Monday, January 23, 2006

Bleh on "Entourage"

Even though it would behoove me most to be watching seasons 1 through 5 of "The Sopranos" right now, I'm thinking about how much I loathe "Entourage". The show, now on hiatus and poised for its third season, was acclaimed by Alessandra Stanley as the best TV show of 2004 and thoughtfully dismissed by Dana Stevens for its "four callow jerks." And, although this is an opinion typed a year behind schedule, I am in hearty agreement with Ms. Stevens.

First, a concession: The ur-Ari Gold--Ari Emanuel, interminable king of Endeavor--is amazing to watch work. Seeing him the few times I did in real-time, in the flesh, and in action, yours truly-- as a mailroom neophyte--was bowled over by his infinitely various renditions of the word "fuck", and how he attacked his phone calls with the vengeance and tenacity of a raging rodeo bull. My stories don't do the mythic Ari-ness justice because his legendariness is courtesy of Defamer, who poke the best kind of fun at Emanuel and his goat-ish glee. (Quite simply, it warms my heart that they expedite his HuffPo rants onto its pages in nano-seconds.) Their charming updates help restore, even in me, post-Hollywood amateur critic, Emanuel's insanely lavish, cut-throat-lined mythology. And Jeremy Piven takes the beast head on, portraying Emanuel's quick wit and knife-sharp tactics with precision. His scenes make up the icing that holds "Entourage"'s chalky, cakey substance together.

courtesy of http://upload.wikimedia.org/wikipedia/en/2/2d/Entourage_guys4.jpgWhat gets me about the rest of "Entourage" is its vapid vacancy. I get that Vince is a hot star; I get that he has a posse; I'm even slightly interested in the fact that this has some backstory in Mark Wahlberg's life. But I find it frustrating that it reinforces every male stereotype that makes Hollywood--and men in general--as undreamy and repulsive as it sometimes is/they sometimes are.
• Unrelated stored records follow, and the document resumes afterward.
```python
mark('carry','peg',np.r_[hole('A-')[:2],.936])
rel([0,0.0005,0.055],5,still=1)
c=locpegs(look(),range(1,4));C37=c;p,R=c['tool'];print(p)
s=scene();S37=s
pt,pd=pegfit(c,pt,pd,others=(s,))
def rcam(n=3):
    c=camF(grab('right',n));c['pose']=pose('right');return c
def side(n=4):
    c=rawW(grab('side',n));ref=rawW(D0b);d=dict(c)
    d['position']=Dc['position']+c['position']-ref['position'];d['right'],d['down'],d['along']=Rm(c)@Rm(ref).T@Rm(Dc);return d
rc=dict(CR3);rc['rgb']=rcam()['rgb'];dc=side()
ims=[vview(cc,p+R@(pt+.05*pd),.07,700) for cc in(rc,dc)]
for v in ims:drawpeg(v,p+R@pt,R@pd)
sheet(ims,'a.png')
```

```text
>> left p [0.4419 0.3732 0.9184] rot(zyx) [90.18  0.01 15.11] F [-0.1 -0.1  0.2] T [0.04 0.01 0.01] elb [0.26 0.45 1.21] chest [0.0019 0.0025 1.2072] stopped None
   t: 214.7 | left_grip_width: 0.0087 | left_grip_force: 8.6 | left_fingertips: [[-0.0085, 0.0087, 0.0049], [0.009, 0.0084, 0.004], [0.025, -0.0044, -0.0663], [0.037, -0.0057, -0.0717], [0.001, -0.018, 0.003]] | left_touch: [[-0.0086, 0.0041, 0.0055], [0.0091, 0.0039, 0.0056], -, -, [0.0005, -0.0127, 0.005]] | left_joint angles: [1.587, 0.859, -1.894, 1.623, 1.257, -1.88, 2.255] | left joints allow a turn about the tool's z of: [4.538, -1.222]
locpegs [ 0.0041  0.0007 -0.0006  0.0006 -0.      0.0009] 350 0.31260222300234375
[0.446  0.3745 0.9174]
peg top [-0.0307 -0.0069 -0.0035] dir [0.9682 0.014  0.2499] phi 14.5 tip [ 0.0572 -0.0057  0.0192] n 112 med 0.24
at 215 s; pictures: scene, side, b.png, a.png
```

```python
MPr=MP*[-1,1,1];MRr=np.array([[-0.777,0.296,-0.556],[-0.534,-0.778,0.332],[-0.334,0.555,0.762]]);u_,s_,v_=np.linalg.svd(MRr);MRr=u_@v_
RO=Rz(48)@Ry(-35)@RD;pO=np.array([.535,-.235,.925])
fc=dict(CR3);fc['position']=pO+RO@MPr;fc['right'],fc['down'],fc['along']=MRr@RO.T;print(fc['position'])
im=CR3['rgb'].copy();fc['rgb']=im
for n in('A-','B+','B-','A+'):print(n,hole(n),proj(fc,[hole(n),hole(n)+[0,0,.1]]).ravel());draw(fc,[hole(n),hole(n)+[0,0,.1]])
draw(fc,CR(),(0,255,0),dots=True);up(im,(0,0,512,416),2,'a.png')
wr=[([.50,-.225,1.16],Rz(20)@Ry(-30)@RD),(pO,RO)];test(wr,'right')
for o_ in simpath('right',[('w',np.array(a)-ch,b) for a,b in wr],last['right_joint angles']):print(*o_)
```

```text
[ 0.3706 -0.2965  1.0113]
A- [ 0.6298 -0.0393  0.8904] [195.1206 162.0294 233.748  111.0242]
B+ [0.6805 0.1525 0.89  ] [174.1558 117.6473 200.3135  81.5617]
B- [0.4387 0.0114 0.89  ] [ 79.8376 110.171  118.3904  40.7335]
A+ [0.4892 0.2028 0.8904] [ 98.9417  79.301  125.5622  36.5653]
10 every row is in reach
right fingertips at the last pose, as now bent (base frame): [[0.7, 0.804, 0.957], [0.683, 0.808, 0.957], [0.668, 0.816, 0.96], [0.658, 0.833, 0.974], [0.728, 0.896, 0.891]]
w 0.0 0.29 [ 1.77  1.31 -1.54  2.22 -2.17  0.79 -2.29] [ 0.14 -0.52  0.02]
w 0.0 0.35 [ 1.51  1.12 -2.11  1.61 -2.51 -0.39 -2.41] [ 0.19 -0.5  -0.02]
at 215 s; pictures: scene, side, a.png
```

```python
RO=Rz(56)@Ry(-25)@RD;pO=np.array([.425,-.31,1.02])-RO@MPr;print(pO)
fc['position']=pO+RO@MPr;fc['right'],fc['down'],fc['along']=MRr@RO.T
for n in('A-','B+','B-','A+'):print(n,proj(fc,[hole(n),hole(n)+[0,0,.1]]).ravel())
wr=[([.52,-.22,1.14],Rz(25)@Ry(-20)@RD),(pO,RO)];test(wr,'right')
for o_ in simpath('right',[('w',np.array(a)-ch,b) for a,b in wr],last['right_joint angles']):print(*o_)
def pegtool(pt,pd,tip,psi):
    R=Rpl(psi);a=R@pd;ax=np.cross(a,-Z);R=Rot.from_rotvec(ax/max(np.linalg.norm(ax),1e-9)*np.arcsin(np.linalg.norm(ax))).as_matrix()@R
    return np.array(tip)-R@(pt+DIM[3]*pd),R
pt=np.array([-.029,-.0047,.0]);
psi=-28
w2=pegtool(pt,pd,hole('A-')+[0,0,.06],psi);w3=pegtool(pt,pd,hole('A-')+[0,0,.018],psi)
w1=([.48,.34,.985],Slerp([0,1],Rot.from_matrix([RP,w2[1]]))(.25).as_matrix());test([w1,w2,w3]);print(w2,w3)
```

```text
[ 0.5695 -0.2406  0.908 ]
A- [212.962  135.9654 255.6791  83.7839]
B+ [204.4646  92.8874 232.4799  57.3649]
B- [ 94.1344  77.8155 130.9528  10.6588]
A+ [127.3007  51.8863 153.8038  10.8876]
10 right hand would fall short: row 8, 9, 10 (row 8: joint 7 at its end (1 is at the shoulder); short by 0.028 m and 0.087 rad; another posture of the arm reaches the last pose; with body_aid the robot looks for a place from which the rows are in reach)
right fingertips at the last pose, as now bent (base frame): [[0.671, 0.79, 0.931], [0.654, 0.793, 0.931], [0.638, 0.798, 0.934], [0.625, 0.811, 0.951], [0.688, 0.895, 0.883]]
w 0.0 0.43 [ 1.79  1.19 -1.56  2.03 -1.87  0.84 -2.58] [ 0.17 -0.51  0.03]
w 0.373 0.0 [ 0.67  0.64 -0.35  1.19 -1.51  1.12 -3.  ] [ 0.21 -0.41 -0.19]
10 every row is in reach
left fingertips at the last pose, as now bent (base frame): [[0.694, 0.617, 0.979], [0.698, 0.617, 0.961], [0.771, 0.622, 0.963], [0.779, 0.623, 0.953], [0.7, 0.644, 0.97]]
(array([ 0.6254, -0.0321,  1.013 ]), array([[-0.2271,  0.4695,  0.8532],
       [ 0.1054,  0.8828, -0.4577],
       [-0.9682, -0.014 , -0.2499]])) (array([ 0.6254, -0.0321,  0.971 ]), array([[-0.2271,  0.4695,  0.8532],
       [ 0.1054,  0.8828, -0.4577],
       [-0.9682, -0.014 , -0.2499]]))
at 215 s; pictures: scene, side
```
The poaching wars are wonderfully delectable to watch, but how many times do we have to linger over Vince having banged some hot one night-stand girl? And how can his erratic behavior with Mandy Moore (in those dreadful "Aqauman" episodes) be counterpoint to his mindless witlessness? Who cares if Turtle smokes up all the time? Do I really want Vince's brother to get an acting job? Is Eric's loyalty to Vince the only evidence of his bland mind-cum-heart of gold? Why should I care why these "fame... with friends" people stay together as a clan? And when, exactly, will these characters be dignified with a depth that hits you in the heart?

Some say, particularly those polled in Stevens's article, that the male-bonding is what keeps them watching. What's the deal with all this bonding-resonance in "Entourage"? Perhaps the best question: Is this the same phenomenon as "Sex and the City" but with Y chromosomes? Honestly, I don't know. For me, as an XX, "Sex and the City" always seemed to show relatable flaws, even if they were at the cash register at Manolos. There is something universally terrifying about romantic relationships that I think spoke to women who were watching the well-coiffed quartet; there also seemed to be dimensionality to the characters, a certain sense of honest failure that kept them somewhat human. Heartwarming, though sometimes sappy, I was repulsed -- even by its worst episodes -- so much less by the quartet of New York-ettes than I have been by HBO's Hollywood hoodlums. "Entourage," while showing the sins of temptation and the flaws that capitulate to them, features those temptations in the most simultaneously wonderful and inane of places (Hollywood) with characters whose existence lies solely on superficial overdrive. And it's tiresome.

I used to know some dudes who absolutely loved "Entourage." I would venture to guess, though, that it was because the show is an onanistic meditation on what they hoped to become -- i.e. agents and studio execs with hot, button-nosed accessories on their arms. And because it's the kind of thing Hollywood insiders love to pride themselves on having gone through, or being a part of. But the humor of all of this was redundant to me--and, I would guess, completely unrelatable for the people watching who don't know who Jim Wiatt is. So, here are my final two questions: Why couldn't this entourage be something more interesting than that? And why can't the writers take Dana Stevens's advice and aim for surprise, instead of rote Hollywood one night stands?